FIGURE 4. Effects of simulated extreme climate events on seedling survival. (A) Survival rates of seedlings assigned to indicated short-term extreme climate events starting at indicated ages; (B) survival rates of seedlings that survived short-term extreme climate events subjected to indicated long-term extreme climate events after growth for 120 days in ‘conducive’ conditions. n = 6 (replicate pots with 30 initially sown seeds), data are mean and standard error (s.e.). See Table S3 for the complete statistical details (Linear mixed-effects models). Very few seedlings in the control (‘conducive’) group died from the start to the end of the experiment, so only their final survival rate is shown.
Germination rates of seeds buried in the field (2 cm deep) were relatively high (more than 60%) in the following May and July. Seeds buried at lower elevation (warmer condition) generally showed higher frequencies of germination than those buried at higher elevation (colder condition; Table S4; Figure S5). No viable seeds remained in July, because if they did not germinate, seeds rotted in the soil. Most seeds and seedlings had rotted in September, and only a small proportion of the seedlings survived to the end of September if they did not break out of the soil (Figure S5).
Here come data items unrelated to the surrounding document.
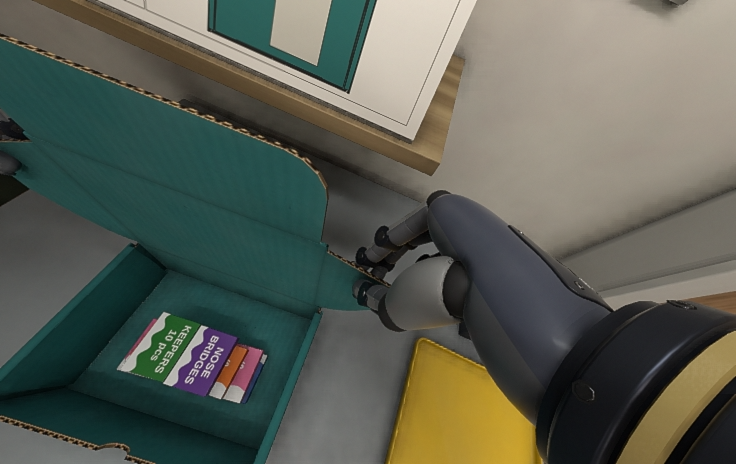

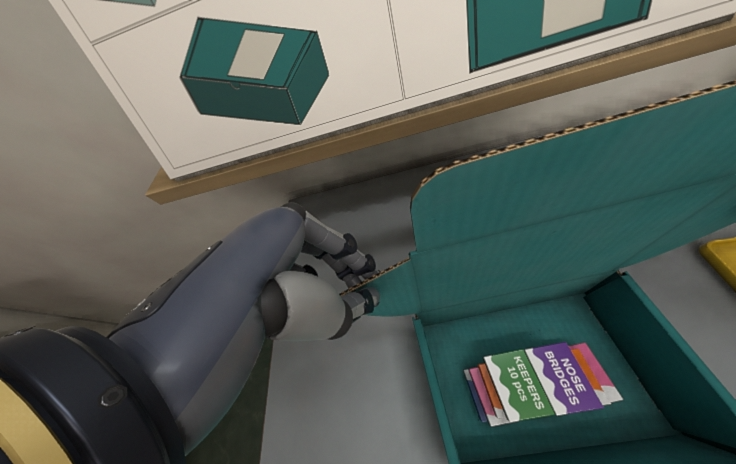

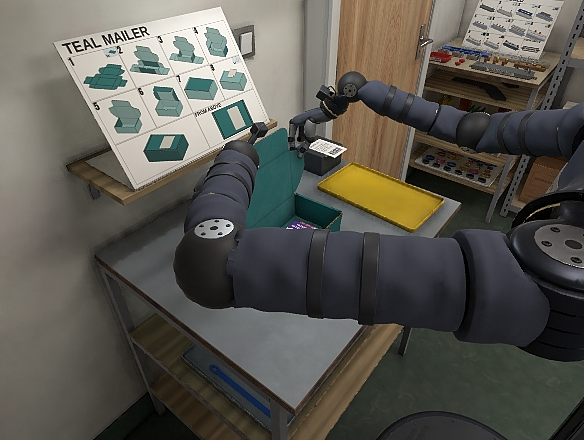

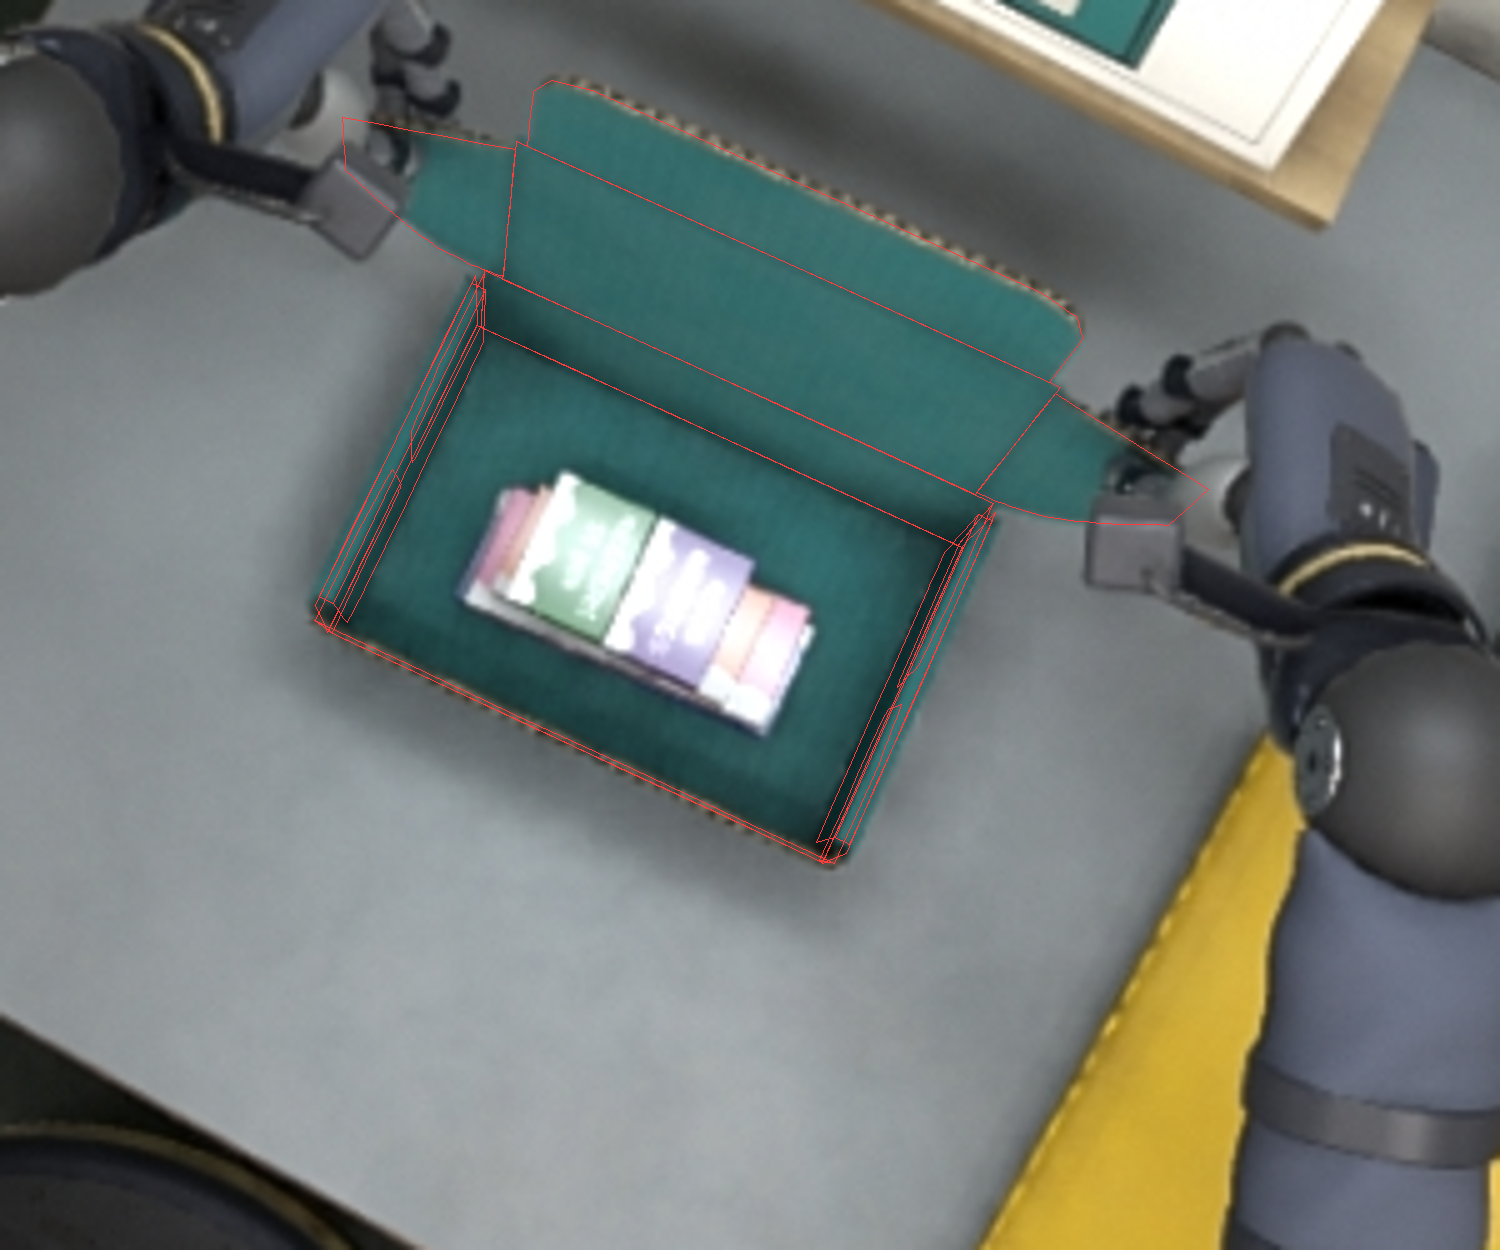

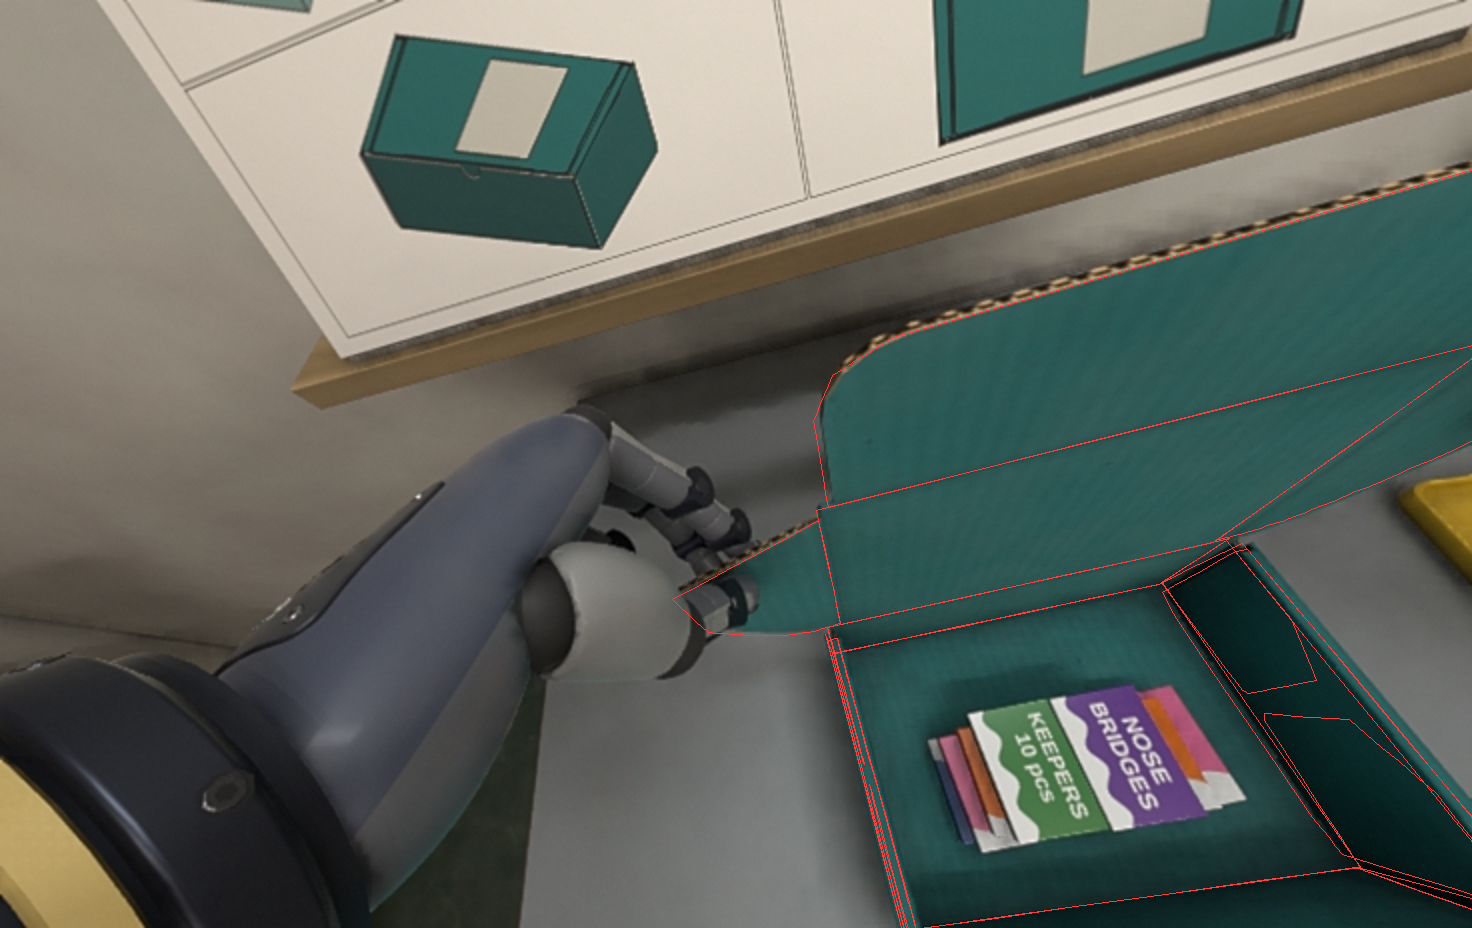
All transplanted seedlings were still living a week after transplantation, suggesting that the establishment of seedlings in the field was not inhibited by transplantation. However, two months later few seedlings survived possibly due to constraints from surrounding environments (Table S5). More specifically, in late September survival rates of seedlings transplanted within vegetation and in bare ground micro-habitats were similar at high elevation, but at low elevation the seedlings transplanted into bare ground had higher survival rates than those transplanted into vegetation. Surprisingly, no seedlings survived until mid-November in any of the micro-habitats used in the experiment.
Finally, surrounding vegetation also imposed certain allelopathic constraints on seed germination and seedling growth (Table S6; Figure S6).
Beneficiary plants generally reduced the cushions’ nutrient contents and two stable isotope ratios (δ13C and δ15N), although not all effects were significant (Table S7, Figure S7). Beneficiary plants also reduced the specific leaf area (SLA) and leaf dry matter content (LDMC) of individual cushions in all study populations, and these effects were independent of the dominating beneficiary species (Table S8; Figure S8A, C). However, when beneficiary plants’ cover increased, both SLA and LDMC significantly increased (Figure S8B, D).
Beneficiary plant cover and cushion flower production were not correlated in the CM1 population, weakly negatively correlated (P= 0.118) in the PJ4 population and strongly negatively correlated in the other populations (Figure 5A-H). These findings clearly indicate that beneficiary species can significantly reduce the cushion plant’s flower production. A significant negative correlation between beneficiary cover and fruit production was also detected in the PY population (Figure 5), but this relationship was neutral in the PJ3, CM1, CM2 and YL populations, and weakly negative in the others (PJ1, PJ2 and PJ4). Thus, beneficiary plants seem to generally have slightly negative effects on the cushion plant’s fruit production.
Moreover, beneficiary plant cover also positively correlated with the mortality of individual cushions in all study populations (Figure 5I-K), indicating that increases in this variable can promote the mortality of cushion plants and accelerate their exclusion.